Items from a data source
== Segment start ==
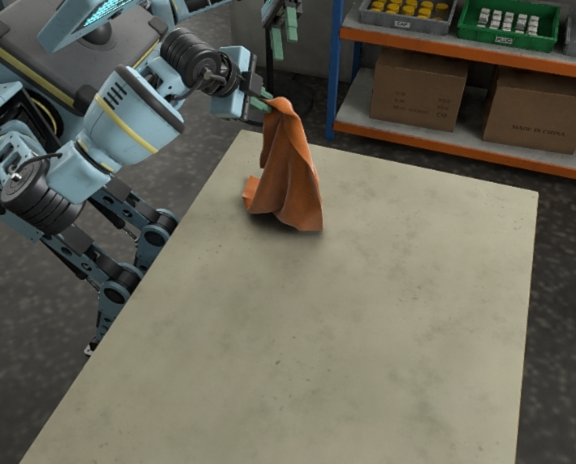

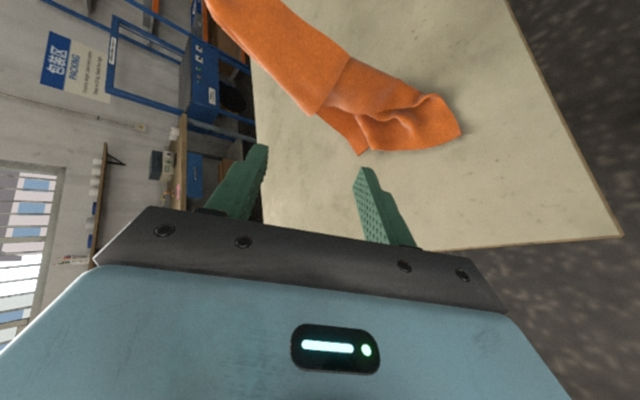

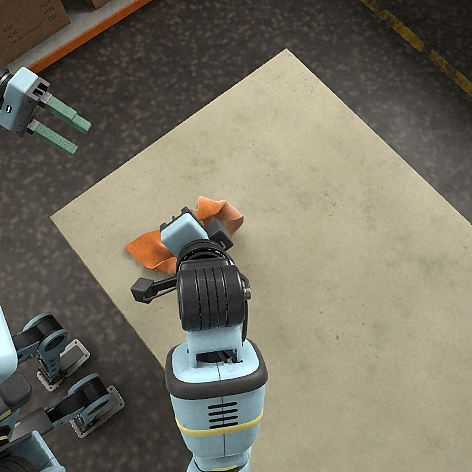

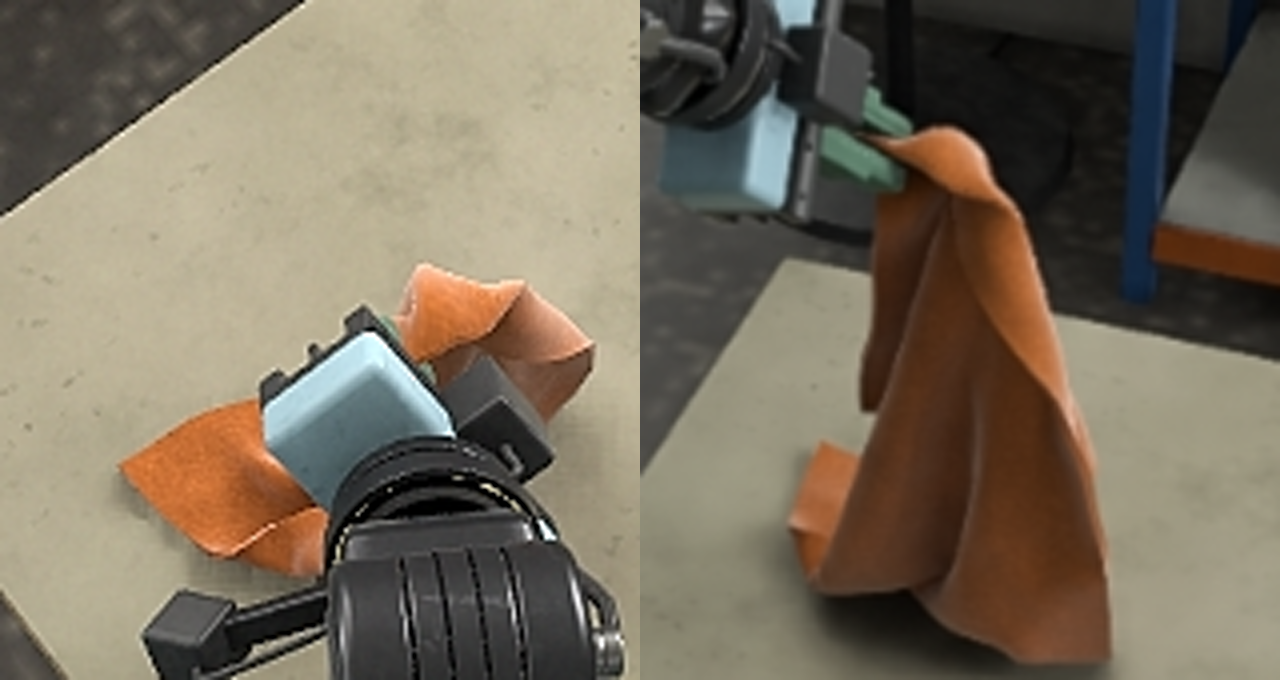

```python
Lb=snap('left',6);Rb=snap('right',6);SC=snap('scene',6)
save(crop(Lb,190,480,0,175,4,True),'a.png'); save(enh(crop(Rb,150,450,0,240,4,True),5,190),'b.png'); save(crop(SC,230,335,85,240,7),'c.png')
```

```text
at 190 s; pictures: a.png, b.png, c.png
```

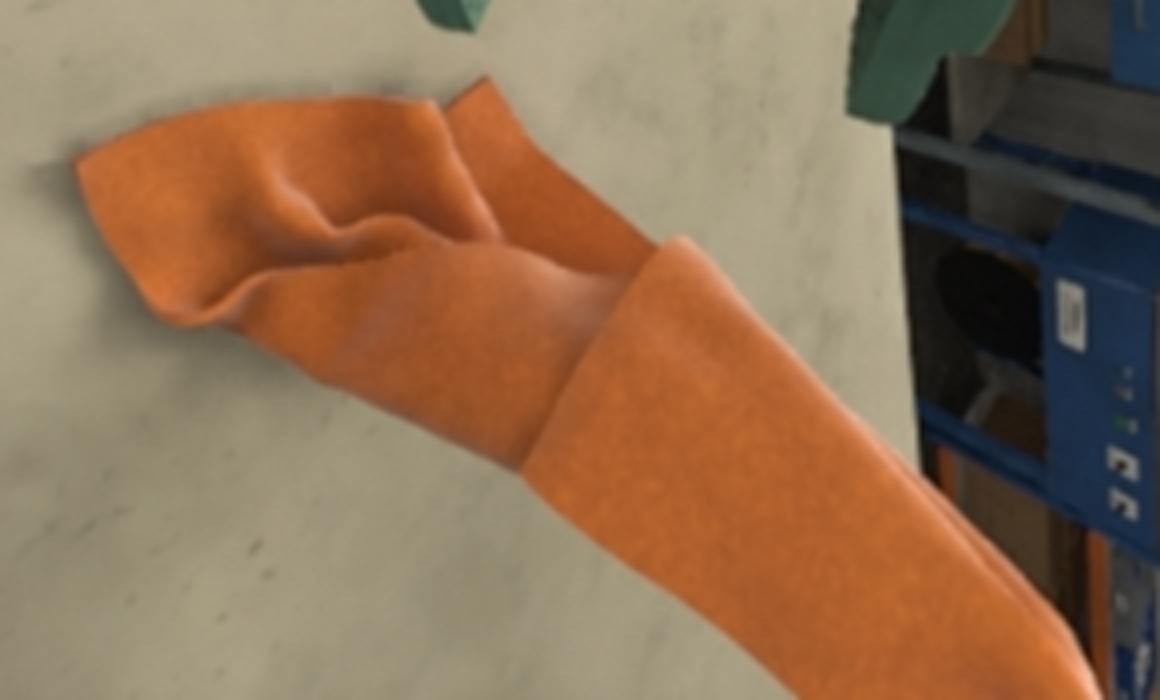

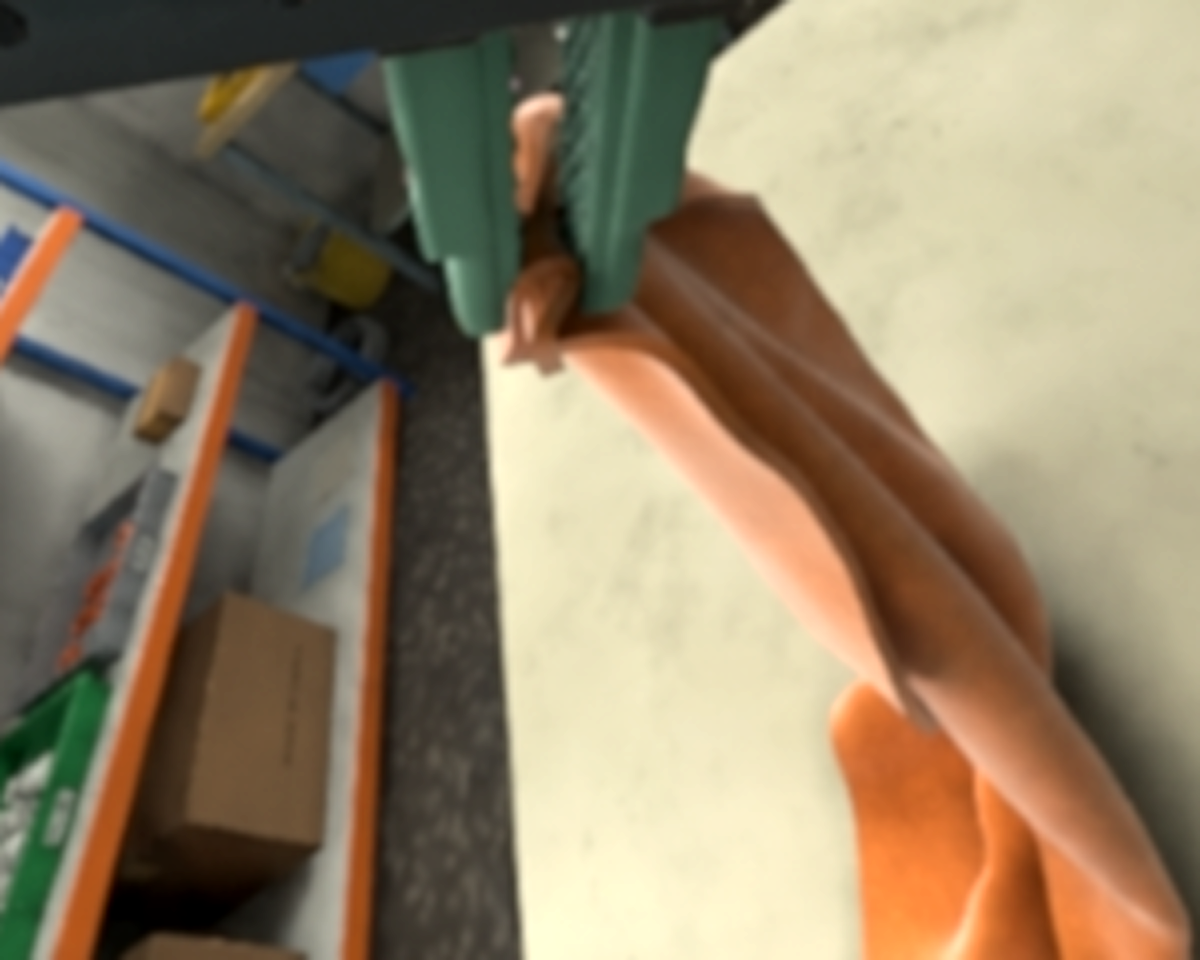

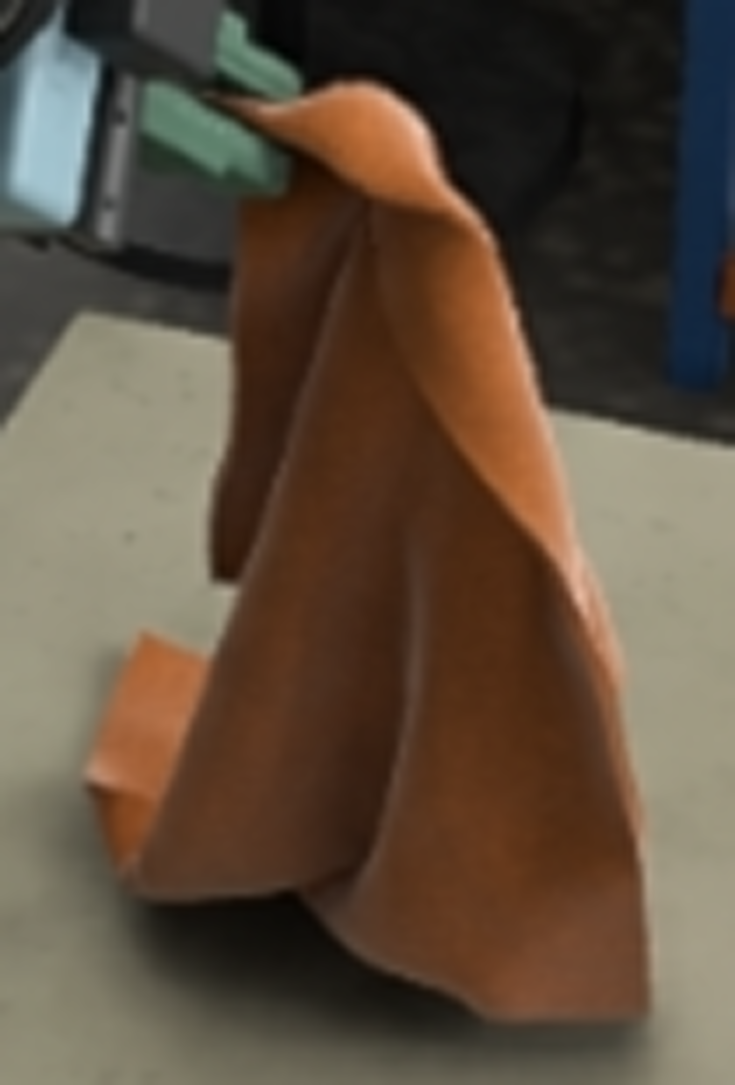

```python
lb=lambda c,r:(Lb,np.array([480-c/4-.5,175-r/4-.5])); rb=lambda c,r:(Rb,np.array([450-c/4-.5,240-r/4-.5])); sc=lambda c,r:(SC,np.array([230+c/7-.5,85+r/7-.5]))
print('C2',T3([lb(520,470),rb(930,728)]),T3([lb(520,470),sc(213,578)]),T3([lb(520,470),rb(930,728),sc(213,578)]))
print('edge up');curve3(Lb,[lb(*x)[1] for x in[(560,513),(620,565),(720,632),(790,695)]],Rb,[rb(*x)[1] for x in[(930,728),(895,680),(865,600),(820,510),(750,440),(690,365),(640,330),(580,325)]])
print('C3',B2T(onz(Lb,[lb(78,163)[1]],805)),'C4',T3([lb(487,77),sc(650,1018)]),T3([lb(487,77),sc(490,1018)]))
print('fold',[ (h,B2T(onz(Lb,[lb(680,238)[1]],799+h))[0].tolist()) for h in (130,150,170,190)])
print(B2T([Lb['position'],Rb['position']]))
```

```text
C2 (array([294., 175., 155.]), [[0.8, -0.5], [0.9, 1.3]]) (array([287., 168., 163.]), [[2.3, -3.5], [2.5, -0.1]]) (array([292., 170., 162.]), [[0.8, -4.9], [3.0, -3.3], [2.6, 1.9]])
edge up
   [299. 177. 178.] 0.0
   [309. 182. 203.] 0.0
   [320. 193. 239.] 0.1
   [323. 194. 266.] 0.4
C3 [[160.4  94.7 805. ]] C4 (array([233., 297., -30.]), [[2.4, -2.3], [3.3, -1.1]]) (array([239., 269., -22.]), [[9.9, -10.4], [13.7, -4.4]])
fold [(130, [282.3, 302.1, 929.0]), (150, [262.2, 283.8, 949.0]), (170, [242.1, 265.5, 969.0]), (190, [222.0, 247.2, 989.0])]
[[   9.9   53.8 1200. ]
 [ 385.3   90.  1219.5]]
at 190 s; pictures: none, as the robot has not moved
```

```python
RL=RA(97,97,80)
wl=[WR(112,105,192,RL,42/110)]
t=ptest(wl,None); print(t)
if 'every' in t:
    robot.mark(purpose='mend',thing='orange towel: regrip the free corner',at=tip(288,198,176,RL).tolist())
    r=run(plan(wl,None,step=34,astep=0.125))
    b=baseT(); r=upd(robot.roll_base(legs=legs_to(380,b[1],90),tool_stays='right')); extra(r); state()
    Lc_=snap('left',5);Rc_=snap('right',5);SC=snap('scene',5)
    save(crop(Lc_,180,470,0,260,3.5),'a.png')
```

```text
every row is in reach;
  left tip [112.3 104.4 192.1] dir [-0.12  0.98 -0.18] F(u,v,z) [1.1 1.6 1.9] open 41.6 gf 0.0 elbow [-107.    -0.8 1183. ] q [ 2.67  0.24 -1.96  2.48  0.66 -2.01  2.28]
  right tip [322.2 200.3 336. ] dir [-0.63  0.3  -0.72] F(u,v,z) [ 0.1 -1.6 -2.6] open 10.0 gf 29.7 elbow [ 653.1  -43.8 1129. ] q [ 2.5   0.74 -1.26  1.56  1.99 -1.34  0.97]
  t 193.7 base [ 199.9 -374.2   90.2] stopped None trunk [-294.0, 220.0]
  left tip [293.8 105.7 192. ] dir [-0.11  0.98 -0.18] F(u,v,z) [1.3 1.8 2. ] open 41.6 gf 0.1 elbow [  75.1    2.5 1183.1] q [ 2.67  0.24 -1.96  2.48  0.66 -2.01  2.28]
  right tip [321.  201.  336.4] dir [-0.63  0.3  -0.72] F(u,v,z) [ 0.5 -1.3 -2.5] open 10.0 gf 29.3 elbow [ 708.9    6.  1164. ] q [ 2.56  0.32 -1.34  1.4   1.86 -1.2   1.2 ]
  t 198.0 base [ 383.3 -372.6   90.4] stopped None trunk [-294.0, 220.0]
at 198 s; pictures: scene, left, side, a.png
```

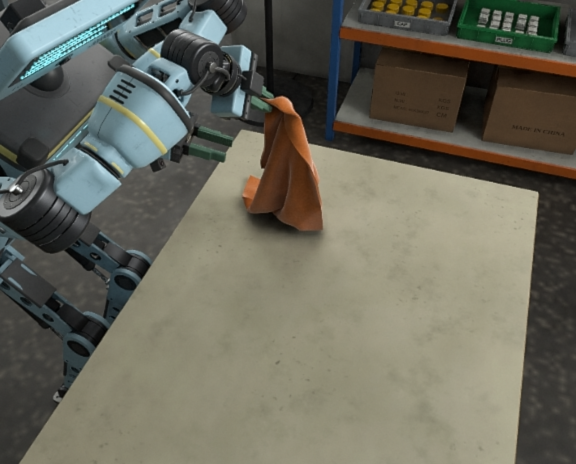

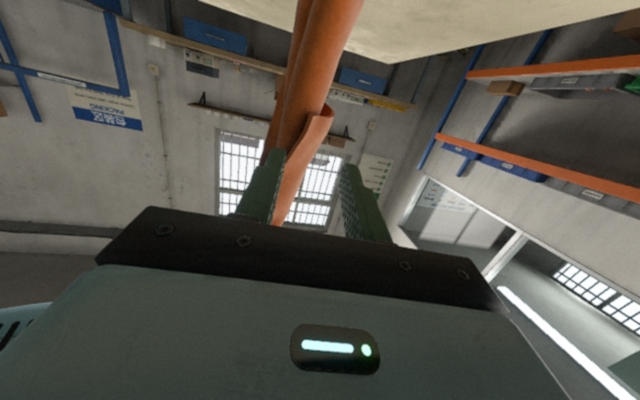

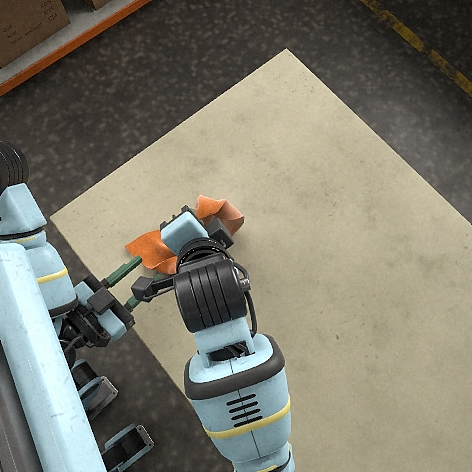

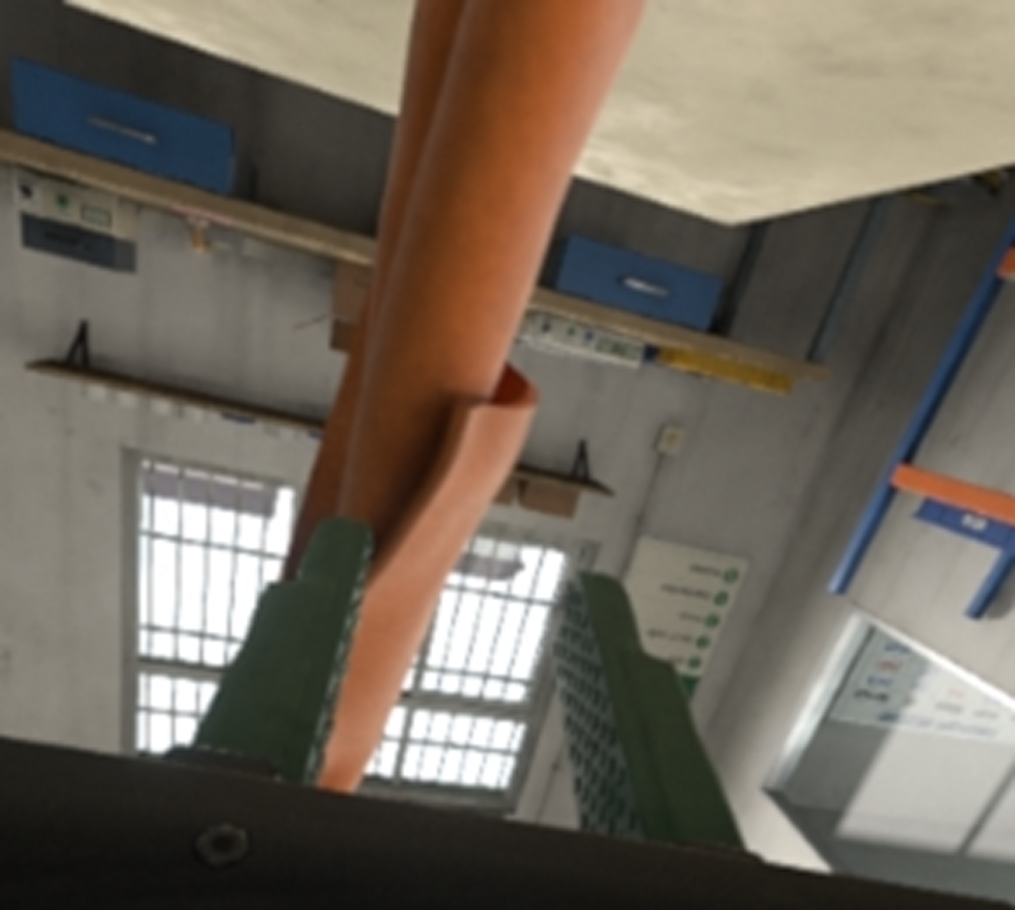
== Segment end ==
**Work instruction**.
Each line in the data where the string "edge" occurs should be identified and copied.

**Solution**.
print('edge up');curve3(Lb,[lb(*x)[1] for x in[(560,513),(620,565),(720,632),(790,695)]],Rb,[rb(*x)[1] for x in[(930,728),(895,680),(865,600),(820,510),(750,440),(690,365),(640,330),(580,325)]])
edge up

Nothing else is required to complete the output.